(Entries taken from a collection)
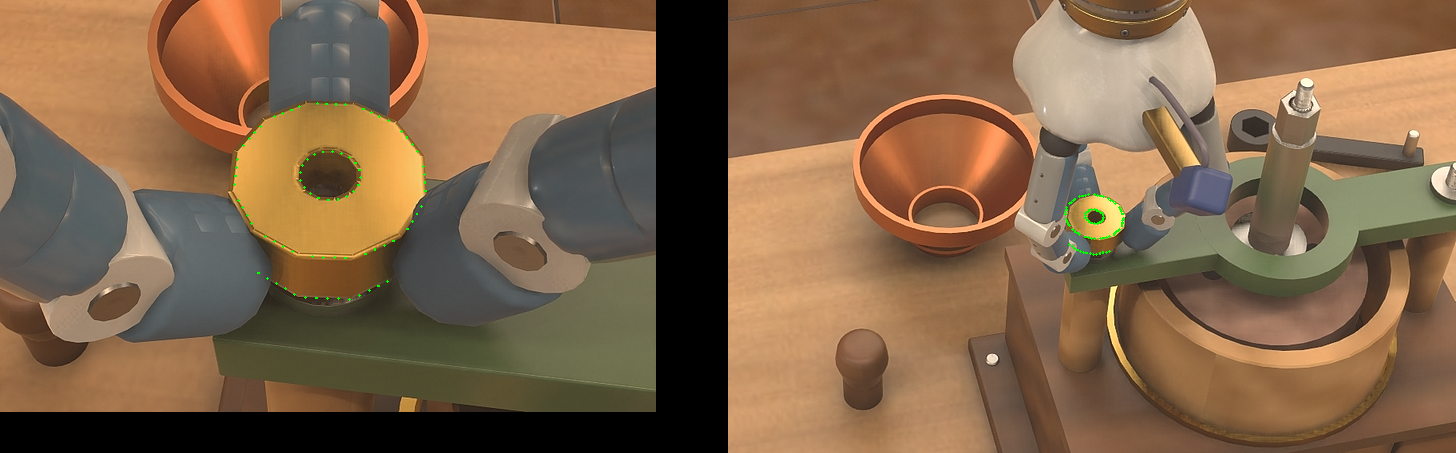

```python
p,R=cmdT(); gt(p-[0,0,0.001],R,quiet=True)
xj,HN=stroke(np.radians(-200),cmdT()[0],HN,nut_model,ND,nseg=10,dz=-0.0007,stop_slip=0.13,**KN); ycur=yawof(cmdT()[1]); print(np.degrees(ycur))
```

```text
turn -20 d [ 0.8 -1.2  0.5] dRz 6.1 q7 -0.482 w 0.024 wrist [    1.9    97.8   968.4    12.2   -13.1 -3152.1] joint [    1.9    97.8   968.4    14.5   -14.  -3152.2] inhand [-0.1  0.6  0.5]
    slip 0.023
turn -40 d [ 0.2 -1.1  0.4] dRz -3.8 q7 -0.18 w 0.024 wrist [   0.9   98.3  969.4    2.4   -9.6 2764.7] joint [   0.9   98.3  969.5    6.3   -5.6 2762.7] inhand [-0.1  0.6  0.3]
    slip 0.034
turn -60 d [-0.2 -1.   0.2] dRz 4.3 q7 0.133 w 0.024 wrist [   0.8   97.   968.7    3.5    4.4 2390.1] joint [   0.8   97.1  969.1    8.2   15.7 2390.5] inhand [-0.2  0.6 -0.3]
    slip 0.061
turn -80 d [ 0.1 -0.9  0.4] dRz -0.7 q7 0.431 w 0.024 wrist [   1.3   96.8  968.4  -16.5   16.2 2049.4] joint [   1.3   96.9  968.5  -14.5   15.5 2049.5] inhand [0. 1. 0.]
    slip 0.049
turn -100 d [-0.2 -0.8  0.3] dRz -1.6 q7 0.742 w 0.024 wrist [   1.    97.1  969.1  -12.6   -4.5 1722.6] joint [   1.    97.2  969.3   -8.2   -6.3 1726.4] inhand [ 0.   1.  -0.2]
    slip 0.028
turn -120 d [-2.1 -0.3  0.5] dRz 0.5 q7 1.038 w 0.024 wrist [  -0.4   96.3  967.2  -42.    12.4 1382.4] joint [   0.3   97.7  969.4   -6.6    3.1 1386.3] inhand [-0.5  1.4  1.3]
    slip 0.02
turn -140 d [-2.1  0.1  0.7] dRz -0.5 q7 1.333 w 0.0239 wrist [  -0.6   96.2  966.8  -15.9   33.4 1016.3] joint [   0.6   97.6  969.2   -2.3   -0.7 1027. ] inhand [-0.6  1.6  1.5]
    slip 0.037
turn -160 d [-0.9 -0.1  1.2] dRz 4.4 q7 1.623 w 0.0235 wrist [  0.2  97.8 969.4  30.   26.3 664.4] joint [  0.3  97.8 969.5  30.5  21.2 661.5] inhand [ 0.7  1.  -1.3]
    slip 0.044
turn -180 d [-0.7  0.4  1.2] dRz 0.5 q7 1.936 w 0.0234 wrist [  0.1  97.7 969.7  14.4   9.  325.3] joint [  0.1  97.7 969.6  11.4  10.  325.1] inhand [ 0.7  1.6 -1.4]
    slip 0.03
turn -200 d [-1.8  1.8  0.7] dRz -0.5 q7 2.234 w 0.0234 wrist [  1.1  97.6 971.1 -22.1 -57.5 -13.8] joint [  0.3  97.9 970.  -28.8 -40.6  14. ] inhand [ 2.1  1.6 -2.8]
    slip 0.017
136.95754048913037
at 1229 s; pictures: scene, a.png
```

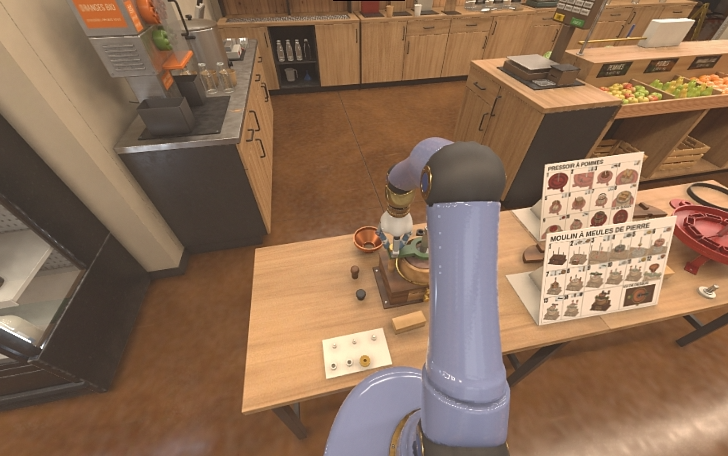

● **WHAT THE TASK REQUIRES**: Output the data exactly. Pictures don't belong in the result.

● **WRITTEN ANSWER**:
```python
p,R=cmdT(); gt(p-[0,0,0.001],R,quiet=True)
xj,HN=stroke(np.radians(-200),cmdT()[0],HN,nut_model,ND,nseg=10,dz=-0.0007,stop_slip=0.13,**KN); ycur=yawof(cmdT()[1]); print(np.degrees(ycur))
```

```text
turn -20 d [ 0.8 -1.2  0.5] dRz 6.1 q7 -0.482 w 0.024 wrist [    1.9    97.8   968.4    12.2   -13.1 -3152.1] joint [    1.9    97.8   968.4    14.5   -14.  -3152.2] inhand [-0.1  0.6  0.5]
    slip 0.023
turn -40 d [ 0.2 -1.1  0.4] dRz -3.8 q7 -0.18 w 0.024 wrist [   0.9   98.3  969.4    2.4   -9.6 2764.7] joint [   0.9   98.3  969.5    6.3   -5.6 2762.7] inhand [-0.1  0.6  0.3]
    slip 0.034
turn -60 d [-0.2 -1.   0.2] dRz 4.3 q7 0.133 w 0.024 wrist [   0.8   97.   968.7    3.5    4.4 2390.1] joint [   0.8   97.1  969.1    8.2   15.7 2390.5] inhand [-0.2  0.6 -0.3]
    slip 0.061
turn -80 d [ 0.1 -0.9  0.4] dRz -0.7 q7 0.431 w 0.024 wrist [   1.3   96.8  968.4  -16.5   16.2 2049.4] joint [   1.3   96.9  968.5  -14.5   15.5 2049.5] inhand [0. 1. 0.]
    slip 0.049
turn -100 d [-0.2 -0.8  0.3] dRz -1.6 q7 0.742 w 0.024 wrist [   1.    97.1  969.1  -12.6   -4.5 1722.6] joint [   1.    97.2  969.3   -8.2   -6.3 1726.4] inhand [ 0.   1.  -0.2]
    slip 0.028
turn -120 d [-2.1 -0.3  0.5] dRz 0.5 q7 1.038 w 0.024 wrist [  -0.4   96.3  967.2  -42.    12.4 1382.4] joint [   0.3   97.7  969.4   -6.6    3.1 1386.3] inhand [-0.5  1.4  1.3]
    slip 0.02
turn -140 d [-2.1  0.1  0.7] dRz -0.5 q7 1.333 w 0.0239 wrist [  -0.6   96.2  966.8  -15.9   33.4 1016.3] joint [   0.6   97.6  969.2   -2.3   -0.7 1027. ] inhand [-0.6  1.6  1.5]
    slip 0.037
turn -160 d [-0.9 -0.1  1.2] dRz 4.4 q7 1.623 w 0.0235 wrist [  0.2  97.8 969.4  30.   26.3 664.4] joint [  0.3  97.8 969.5  30.5  21.2 661.5] inhand [ 0.7  1.  -1.3]
    slip 0.044
turn -180 d [-0.7  0.4  1.2] dRz 0.5 q7 1.936 w 0.0234 wrist [  0.1  97.7 969.7  14.4   9.  325.3] joint [  0.1  97.7 969.6  11.4  10.  325.1] inhand [ 0.7  1.6 -1.4]
    slip 0.03
turn -200 d [-1.8  1.8  0.7] dRz -0.5 q7 2.234 w 0.0234 wrist [  1.1  97.6 971.1 -22.1 -57.5 -13.8] joint [  0.3  97.9 970.  -28.8 -40.6  14. ] inhand [ 2.1  1.6 -2.8]
    slip 0.017
136.95754048913037
at 1229 s; pictures: scene, a.png
```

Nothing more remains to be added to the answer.